Dia desses, indo para uma reunião na Fundação Carlos Chagas, ouvi no
táxi ouvi o bolero siempre que te pregunto, que quando, donde y como.
Comentei na reunião: "Ali estou, sentado no banco gelado, sabendo que o
domingo acabou". Sandra e Mariana Lapeiz, condutoras do projeto
maravilhoso que é o Livro para Todos, (que este ano tem Milton Hatoum
como padrinho, assim como Lygia Fagundes Telles e eu fomos nos dois
últimos anos), indagou: "O que isso quer dizer?" E eu: "Há canções que
me provocam, volto no tempo". Ela: "Já escreveu sobre isso? Não é um
livro?"
Era. É. Nove meses depois, o livro estava terminado. Tempo de
gestação de um ser humano. Vim arrancando de dentro desde aquela canção
Amado Mio, do filme Gilda, ainda na minha infância, até Alfonsina y el
Mar, com Mercedes Sosa, que Irina e eu ouvíamos em Hanabanilla, Cuba,
pouco antes dela, jovem jornalista mexicana, linda, partir para a
Nicarágua para lutar com os sandinistas contra o ditador Somoza. Fui
reencontrando Valsinha, de Chico e Vinicius, que embala duas mulheres
solitárias numa sala a tecerem bordados de uma vida, bem como Patricia,
bolero para ser dançado cheek to cheek nas festinhas da adolescência,
mas que Fellini usou para a orgia final em A Doce Vida, filme que marcou
uma geração. "Quero, quero ser chamada de querida", lembram-se?

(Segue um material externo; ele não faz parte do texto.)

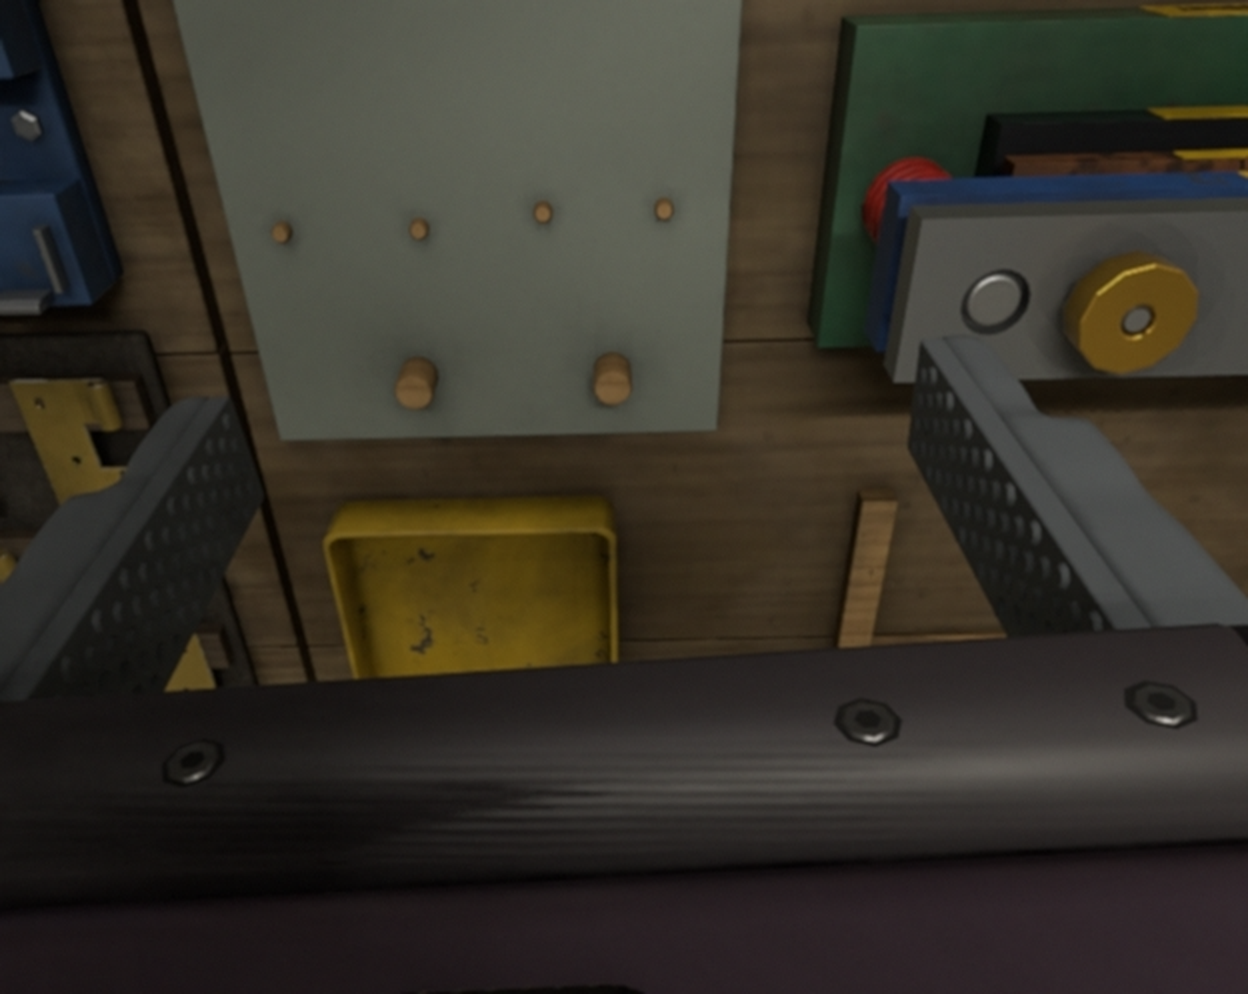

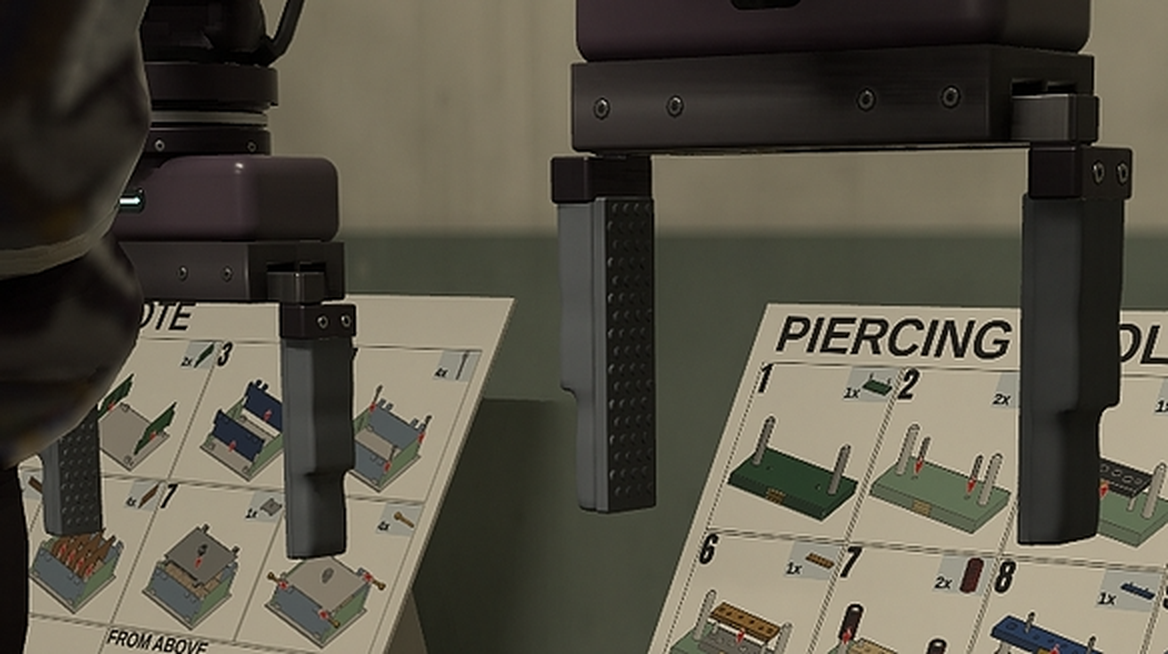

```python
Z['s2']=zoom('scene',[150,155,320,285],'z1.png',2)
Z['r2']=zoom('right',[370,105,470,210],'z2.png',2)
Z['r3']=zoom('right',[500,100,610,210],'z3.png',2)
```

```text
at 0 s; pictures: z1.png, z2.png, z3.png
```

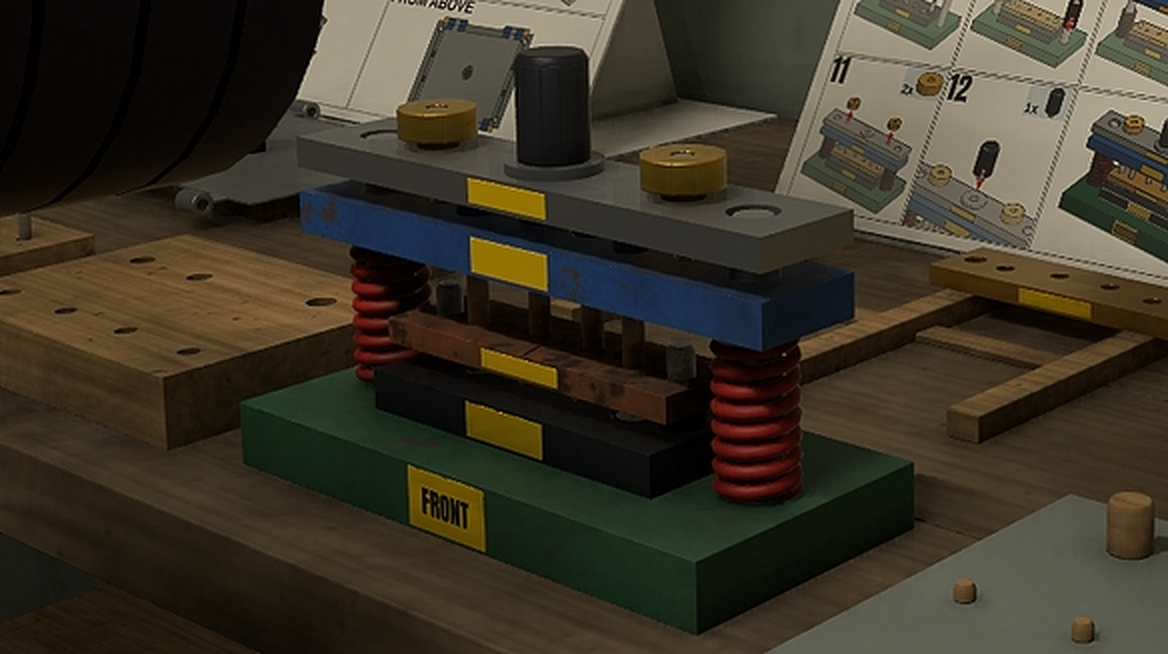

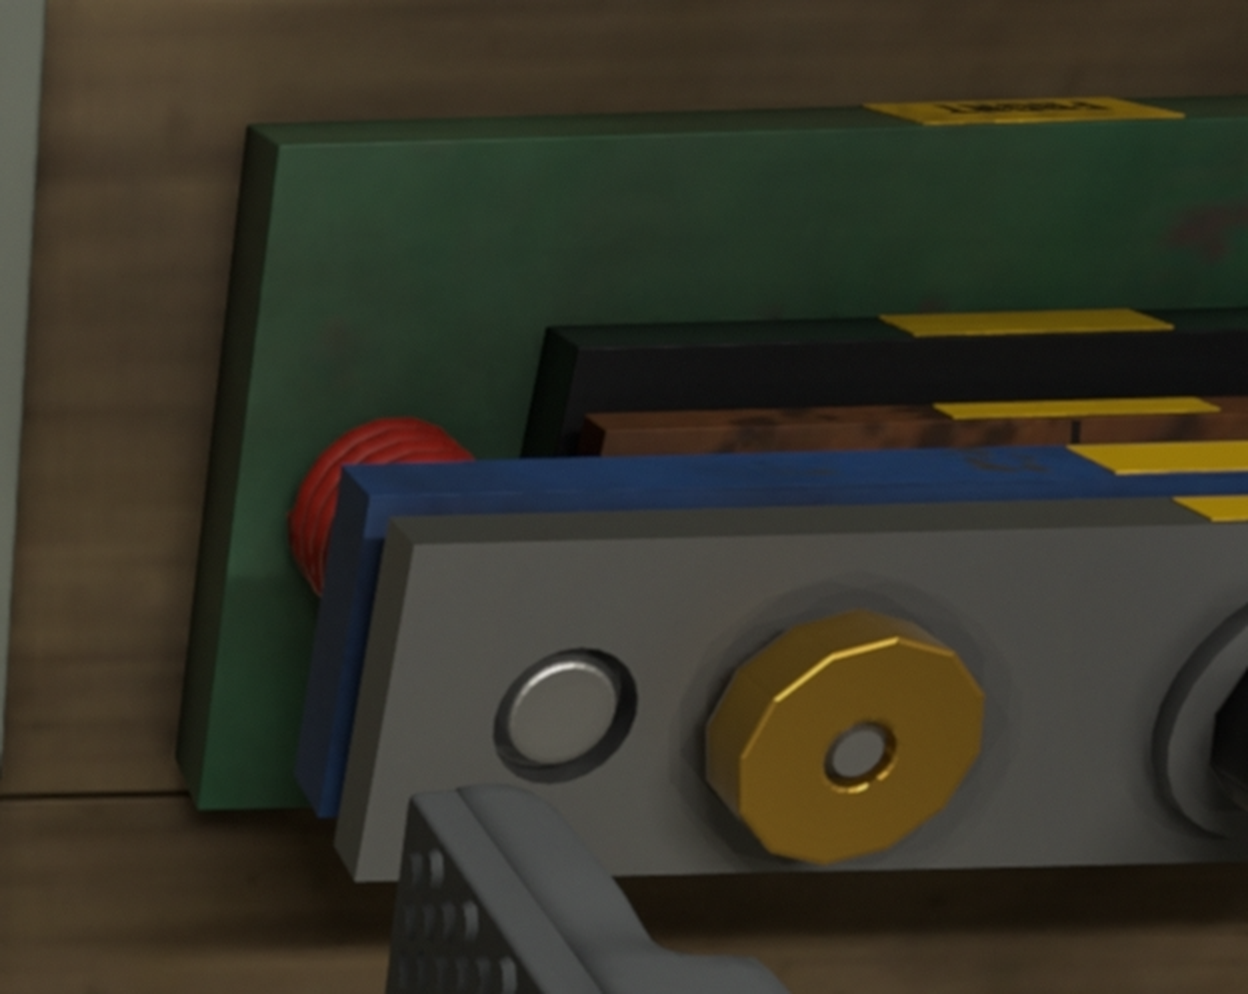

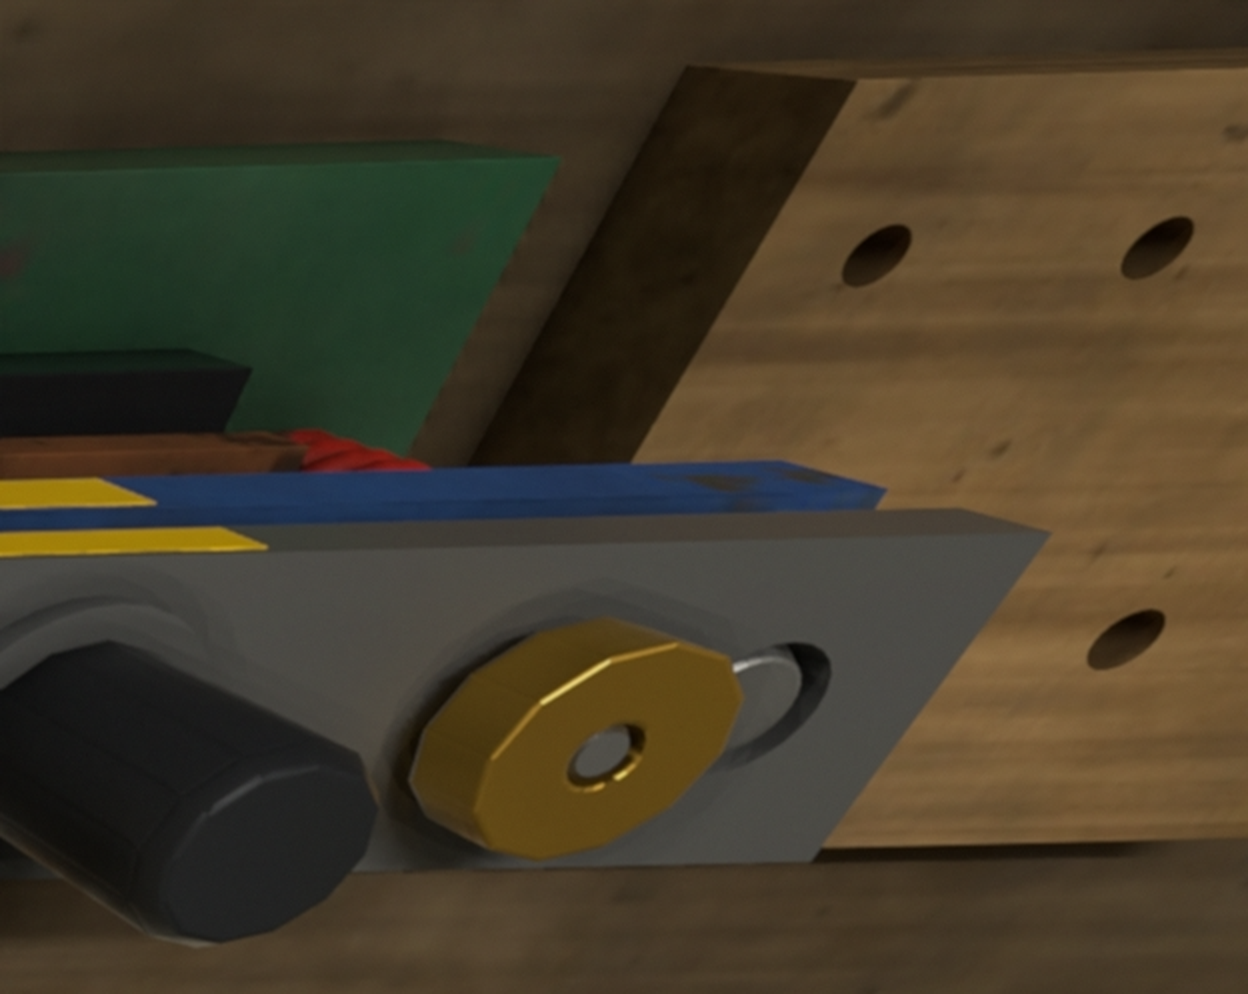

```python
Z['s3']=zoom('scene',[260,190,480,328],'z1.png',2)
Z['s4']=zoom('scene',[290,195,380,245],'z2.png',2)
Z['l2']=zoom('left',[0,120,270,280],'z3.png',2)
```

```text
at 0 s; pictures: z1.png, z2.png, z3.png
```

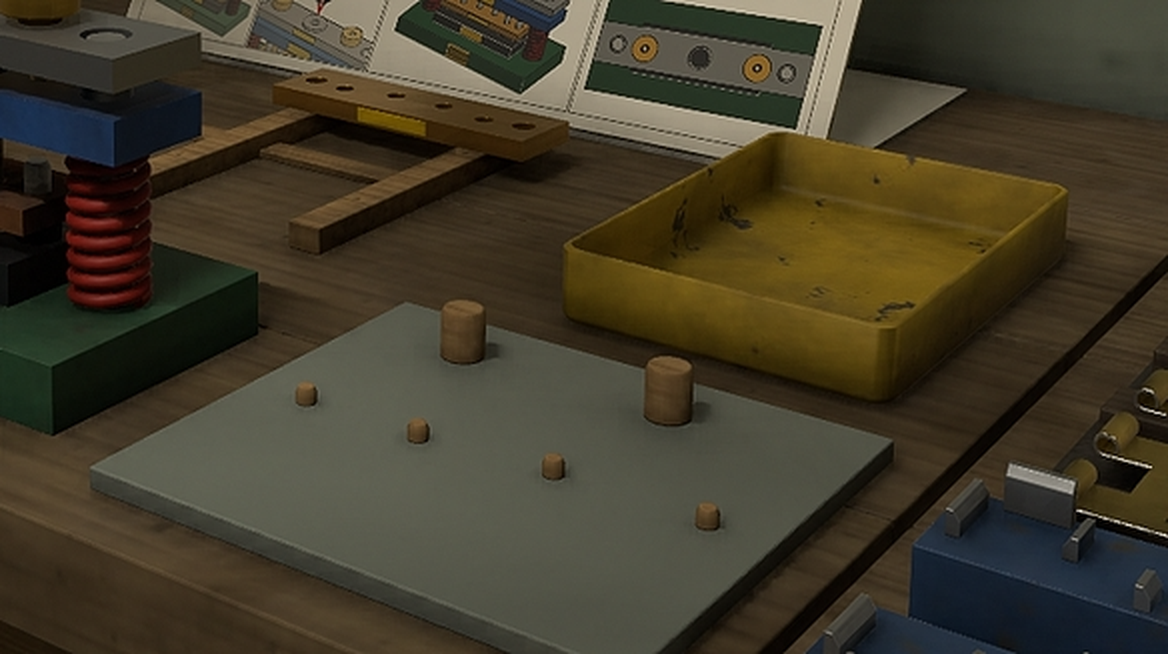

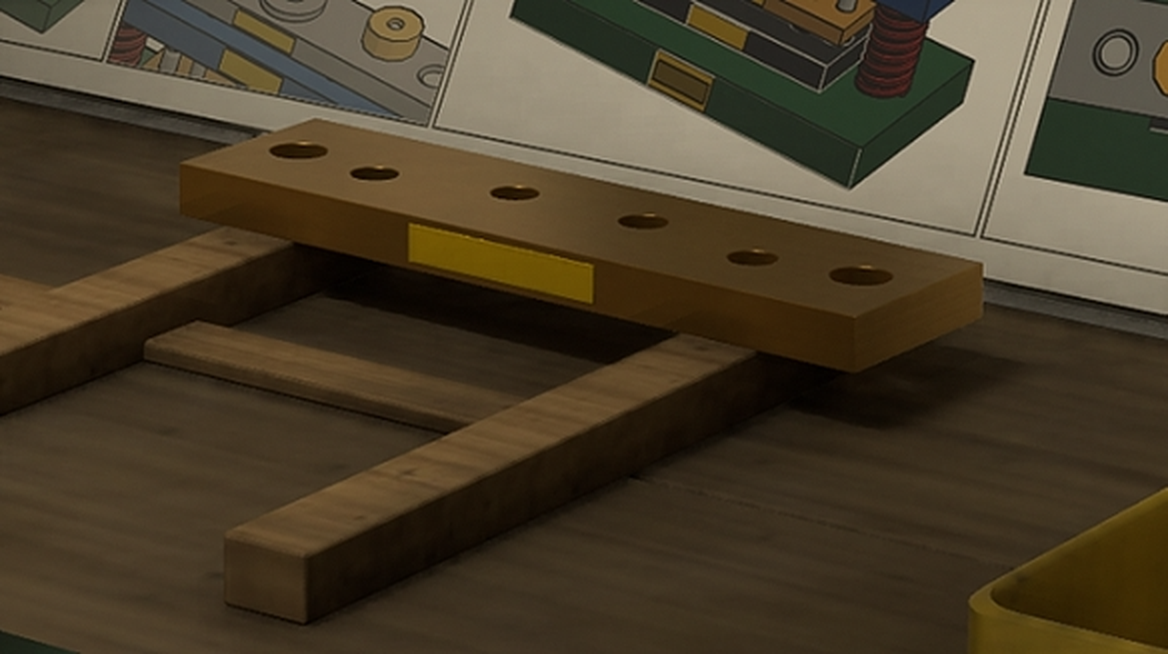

Uma noite, no Recife, no Sesc, vi e ouvi no palco uma mulher que me
impressionou ao falar sobre educação e ao contar sobre seus textos,
Viviane Mosé. Dela retirei o título de meu livro, Solidão no Fundo da
Agulha, porque me trouxe minhas tias e primas em tardes araraquarenses,
me trouxe mulheres que conheci e se encerraram no silêncio do fundo da
agulha. Mulheres que esperaram ou ainda esperam que ele chegue um dia
com um jeito diferente daquele jeito que ele tinha ao chegar. Nossas
vidas são atravessadas e marcadas por músicas, por canções que nos
devolvem momentos, felizes ou não. Recuperei algumas, mas a cada dia
acumulo outras.
Por que uma americana que vi certa manhã, uma única vez, em Roma,
perto da Praça de Espanha, eu voltaria a reencontrar 17 anos depois,
mulher madura, numa palestra em San Diego, Estados Unidos, ligada por
uma carta que ela recebeu e eu nunca li? Ligada ainda por Antonio
Tabucchi, o escritor italiano falecido ano passado, um grande amigo.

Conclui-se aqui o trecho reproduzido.